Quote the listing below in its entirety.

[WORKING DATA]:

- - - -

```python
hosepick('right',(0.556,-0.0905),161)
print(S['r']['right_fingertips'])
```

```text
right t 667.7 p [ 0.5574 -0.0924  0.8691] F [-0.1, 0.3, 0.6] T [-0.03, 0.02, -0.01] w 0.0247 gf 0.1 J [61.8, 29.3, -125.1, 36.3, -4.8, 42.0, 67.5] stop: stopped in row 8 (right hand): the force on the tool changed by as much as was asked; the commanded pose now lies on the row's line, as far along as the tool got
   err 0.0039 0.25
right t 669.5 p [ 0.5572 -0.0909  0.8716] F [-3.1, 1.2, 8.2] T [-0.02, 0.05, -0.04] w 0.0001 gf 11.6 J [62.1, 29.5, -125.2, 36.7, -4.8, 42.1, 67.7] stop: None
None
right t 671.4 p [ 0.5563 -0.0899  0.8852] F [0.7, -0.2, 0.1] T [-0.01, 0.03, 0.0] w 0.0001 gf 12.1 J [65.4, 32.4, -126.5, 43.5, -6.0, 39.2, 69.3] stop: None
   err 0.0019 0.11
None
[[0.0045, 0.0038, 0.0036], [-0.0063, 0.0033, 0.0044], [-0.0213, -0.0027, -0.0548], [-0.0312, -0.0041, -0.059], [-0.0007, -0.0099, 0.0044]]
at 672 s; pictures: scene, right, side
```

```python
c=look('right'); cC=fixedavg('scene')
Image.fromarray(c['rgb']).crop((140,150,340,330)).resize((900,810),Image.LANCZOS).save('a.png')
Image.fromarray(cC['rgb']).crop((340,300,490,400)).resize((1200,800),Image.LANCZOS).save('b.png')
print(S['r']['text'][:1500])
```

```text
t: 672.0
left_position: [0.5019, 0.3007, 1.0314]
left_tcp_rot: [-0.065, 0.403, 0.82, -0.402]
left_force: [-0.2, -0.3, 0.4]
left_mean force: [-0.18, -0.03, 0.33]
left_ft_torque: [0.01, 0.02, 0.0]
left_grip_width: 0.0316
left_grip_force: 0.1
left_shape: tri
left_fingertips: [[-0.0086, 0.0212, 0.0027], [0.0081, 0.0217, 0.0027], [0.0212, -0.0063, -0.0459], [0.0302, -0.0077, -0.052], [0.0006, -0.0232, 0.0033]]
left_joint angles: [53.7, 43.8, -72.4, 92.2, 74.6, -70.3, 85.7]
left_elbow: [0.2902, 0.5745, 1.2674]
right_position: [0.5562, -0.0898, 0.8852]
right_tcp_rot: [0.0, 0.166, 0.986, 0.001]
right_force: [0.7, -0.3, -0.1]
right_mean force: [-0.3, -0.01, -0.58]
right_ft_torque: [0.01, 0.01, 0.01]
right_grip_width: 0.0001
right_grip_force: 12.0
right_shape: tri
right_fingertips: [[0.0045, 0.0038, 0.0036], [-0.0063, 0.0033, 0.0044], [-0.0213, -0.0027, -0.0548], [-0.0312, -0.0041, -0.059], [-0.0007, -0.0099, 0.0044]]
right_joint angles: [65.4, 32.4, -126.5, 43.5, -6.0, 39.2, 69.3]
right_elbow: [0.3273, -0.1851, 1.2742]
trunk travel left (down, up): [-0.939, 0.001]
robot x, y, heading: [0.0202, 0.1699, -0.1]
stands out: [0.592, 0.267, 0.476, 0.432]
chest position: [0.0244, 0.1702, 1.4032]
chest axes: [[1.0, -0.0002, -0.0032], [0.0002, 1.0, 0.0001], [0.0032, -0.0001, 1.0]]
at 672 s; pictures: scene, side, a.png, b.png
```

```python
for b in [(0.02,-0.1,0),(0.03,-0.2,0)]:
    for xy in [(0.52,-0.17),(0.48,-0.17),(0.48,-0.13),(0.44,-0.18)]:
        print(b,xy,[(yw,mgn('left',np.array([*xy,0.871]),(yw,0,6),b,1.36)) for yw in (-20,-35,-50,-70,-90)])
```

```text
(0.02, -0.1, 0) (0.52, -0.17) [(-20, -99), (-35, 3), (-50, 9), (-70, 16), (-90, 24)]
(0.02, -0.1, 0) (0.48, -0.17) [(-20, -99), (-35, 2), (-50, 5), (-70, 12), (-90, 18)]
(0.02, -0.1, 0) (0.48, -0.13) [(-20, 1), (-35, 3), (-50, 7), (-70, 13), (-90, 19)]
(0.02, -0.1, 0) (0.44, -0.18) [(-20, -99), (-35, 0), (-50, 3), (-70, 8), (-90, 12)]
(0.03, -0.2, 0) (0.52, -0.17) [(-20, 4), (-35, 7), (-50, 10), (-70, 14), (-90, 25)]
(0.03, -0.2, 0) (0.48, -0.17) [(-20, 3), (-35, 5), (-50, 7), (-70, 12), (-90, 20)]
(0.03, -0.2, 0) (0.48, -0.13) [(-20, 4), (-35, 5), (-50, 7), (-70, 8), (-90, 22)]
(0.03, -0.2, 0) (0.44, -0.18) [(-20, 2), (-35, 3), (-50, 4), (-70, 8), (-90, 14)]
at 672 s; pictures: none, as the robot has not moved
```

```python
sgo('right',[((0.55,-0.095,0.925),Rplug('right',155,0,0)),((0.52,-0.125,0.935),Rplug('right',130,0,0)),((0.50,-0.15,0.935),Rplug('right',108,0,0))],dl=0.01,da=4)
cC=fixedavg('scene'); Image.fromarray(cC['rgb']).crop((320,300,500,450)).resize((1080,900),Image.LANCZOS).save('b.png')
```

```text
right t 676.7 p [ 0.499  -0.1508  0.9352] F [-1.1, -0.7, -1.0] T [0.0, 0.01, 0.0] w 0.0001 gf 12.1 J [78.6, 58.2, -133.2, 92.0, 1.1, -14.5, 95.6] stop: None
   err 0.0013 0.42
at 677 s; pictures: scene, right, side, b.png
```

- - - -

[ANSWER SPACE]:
```python
hosepick('right',(0.556,-0.0905),161)
print(S['r']['right_fingertips'])
```

```text
right t 667.7 p [ 0.5574 -0.0924  0.8691] F [-0.1, 0.3, 0.6] T [-0.03, 0.02, -0.01] w 0.0247 gf 0.1 J [61.8, 29.3, -125.1, 36.3, -4.8, 42.0, 67.5] stop: stopped in row 8 (right hand): the force on the tool changed by as much as was asked; the commanded pose now lies on the row's line, as far along as the tool got
   err 0.0039 0.25
right t 669.5 p [ 0.5572 -0.0909  0.8716] F [-3.1, 1.2, 8.2] T [-0.02, 0.05, -0.04] w 0.0001 gf 11.6 J [62.1, 29.5, -125.2, 36.7, -4.8, 42.1, 67.7] stop: None
None
right t 671.4 p [ 0.5563 -0.0899  0.8852] F [0.7, -0.2, 0.1] T [-0.01, 0.03, 0.0] w 0.0001 gf 12.1 J [65.4, 32.4, -126.5, 43.5, -6.0, 39.2, 69.3] stop: None
   err 0.0019 0.11
None
[[0.0045, 0.0038, 0.0036], [-0.0063, 0.0033, 0.0044], [-0.0213, -0.0027, -0.0548], [-0.0312, -0.0041, -0.059], [-0.0007, -0.0099, 0.0044]]
at 672 s; pictures: scene, right, side
```

```python
c=look('right'); cC=fixedavg('scene')
Image.fromarray(c['rgb']).crop((140,150,340,330)).resize((900,810),Image.LANCZOS).save('a.png')
Image.fromarray(cC['rgb']).crop((340,300,490,400)).resize((1200,800),Image.LANCZOS).save('b.png')
print(S['r']['text'][:1500])
```

```text
t: 672.0
left_position: [0.5019, 0.3007, 1.0314]
left_tcp_rot: [-0.065, 0.403, 0.82, -0.402]
left_force: [-0.2, -0.3, 0.4]
left_mean force: [-0.18, -0.03, 0.33]
left_ft_torque: [0.01, 0.02, 0.0]
left_grip_width: 0.0316
left_grip_force: 0.1
left_shape: tri
left_fingertips: [[-0.0086, 0.0212, 0.0027], [0.0081, 0.0217, 0.0027], [0.0212, -0.0063, -0.0459], [0.0302, -0.0077, -0.052], [0.0006, -0.0232, 0.0033]]
left_joint angles: [53.7, 43.8, -72.4, 92.2, 74.6, -70.3, 85.7]
left_elbow: [0.2902, 0.5745, 1.2674]
right_position: [0.5562, -0.0898, 0.8852]
right_tcp_rot: [0.0, 0.166, 0.986, 0.001]
right_force: [0.7, -0.3, -0.1]
right_mean force: [-0.3, -0.01, -0.58]
right_ft_torque: [0.01, 0.01, 0.01]
right_grip_width: 0.0001
right_grip_force: 12.0
right_shape: tri
right_fingertips: [[0.0045, 0.0038, 0.0036], [-0.0063, 0.0033, 0.0044], [-0.0213, -0.0027, -0.0548], [-0.0312, -0.0041, -0.059], [-0.0007, -0.0099, 0.0044]]
right_joint angles: [65.4, 32.4, -126.5, 43.5, -6.0, 39.2, 69.3]
right_elbow: [0.3273, -0.1851, 1.2742]
trunk travel left (down, up): [-0.939, 0.001]
robot x, y, heading: [0.0202, 0.1699, -0.1]
stands out: [0.592, 0.267, 0.476, 0.432]
chest position: [0.0244, 0.1702, 1.4032]
chest axes: [[1.0, -0.0002, -0.0032], [0.0002, 1.0, 0.0001], [0.0032, -0.0001, 1.0]]
at 672 s; pictures: scene, side, a.png, b.png
```

```python
for b in [(0.02,-0.1,0),(0.03,-0.2,0)]:
    for xy in [(0.52,-0.17),(0.48,-0.17),(0.48,-0.13),(0.44,-0.18)]:
        print(b,xy,[(yw,mgn('left',np.array([*xy,0.871]),(yw,0,6),b,1.36)) for yw in (-20,-35,-50,-70,-90)])
```

```text
(0.02, -0.1, 0) (0.52, -0.17) [(-20, -99), (-35, 3), (-50, 9), (-70, 16), (-90, 24)]
(0.02, -0.1, 0) (0.48, -0.17) [(-20, -99), (-35, 2), (-50, 5), (-70, 12), (-90, 18)]
(0.02, -0.1, 0) (0.48, -0.13) [(-20, 1), (-35, 3), (-50, 7), (-70, 13), (-90, 19)]
(0.02, -0.1, 0) (0.44, -0.18) [(-20, -99), (-35, 0), (-50, 3), (-70, 8), (-90, 12)]
(0.03, -0.2, 0) (0.52, -0.17) [(-20, 4), (-35, 7), (-50, 10), (-70, 14), (-90, 25)]
(0.03, -0.2, 0) (0.48, -0.17) [(-20, 3), (-35, 5), (-50, 7), (-70, 12), (-90, 20)]
(0.03, -0.2, 0) (0.48, -0.13) [(-20, 4), (-35, 5), (-50, 7), (-70, 8), (-90, 22)]
(0.03, -0.2, 0) (0.44, -0.18) [(-20, 2), (-35, 3), (-50, 4), (-70, 8), (-90, 14)]
at 672 s; pictures: none, as the robot has not moved
```

```python
sgo('right',[((0.55,-0.095,0.925),Rplug('right',155,0,0)),((0.52,-0.125,0.935),Rplug('right',130,0,0)),((0.50,-0.15,0.935),Rplug('right',108,0,0))],dl=0.01,da=4)
cC=fixedavg('scene'); Image.fromarray(cC['rgb']).crop((320,300,500,450)).resize((1080,900),Image.LANCZOS).save('b.png')
```

```text
right t 676.7 p [ 0.499  -0.1508  0.9352] F [-1.1, -0.7, -1.0] T [0.0, 0.01, 0.0] w 0.0001 gf 12.1 J [78.6, 58.2, -133.2, 92.0, 1.1, -14.5, 95.6] stop: None
   err 0.0013 0.42
at 677 s; pictures: scene, right, side, b.png
```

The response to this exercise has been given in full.